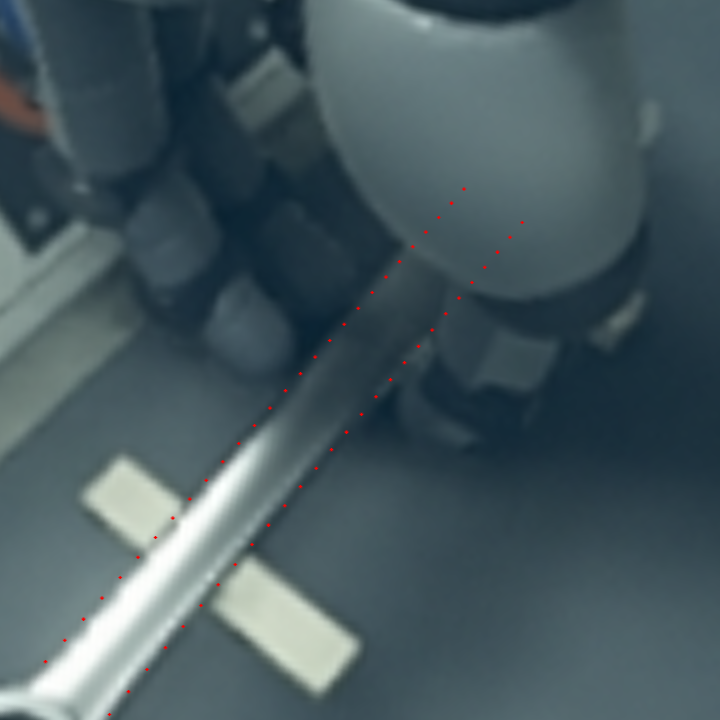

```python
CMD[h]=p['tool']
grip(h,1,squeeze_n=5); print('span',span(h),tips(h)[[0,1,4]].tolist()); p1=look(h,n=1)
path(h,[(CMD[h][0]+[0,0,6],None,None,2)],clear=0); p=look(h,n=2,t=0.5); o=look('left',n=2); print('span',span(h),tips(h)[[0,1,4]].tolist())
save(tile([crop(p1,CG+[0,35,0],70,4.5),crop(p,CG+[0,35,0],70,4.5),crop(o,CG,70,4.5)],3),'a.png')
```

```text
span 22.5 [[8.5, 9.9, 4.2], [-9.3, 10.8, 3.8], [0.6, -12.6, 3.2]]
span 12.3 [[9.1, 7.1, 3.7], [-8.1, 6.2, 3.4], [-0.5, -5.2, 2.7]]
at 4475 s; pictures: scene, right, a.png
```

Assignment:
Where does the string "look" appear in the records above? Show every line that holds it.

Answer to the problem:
grip(h,1,squeeze_n=5); print('span',span(h),tips(h)[[0,1,4]].tolist()); p1=look(h,n=1)
path(h,[(CMD[h][0]+[0,0,6],None,None,2)],clear=0); p=look(h,n=2,t=0.5); o=look('left',n=2); print('span',span(h),tips(h)[[0,1,4]].tolist())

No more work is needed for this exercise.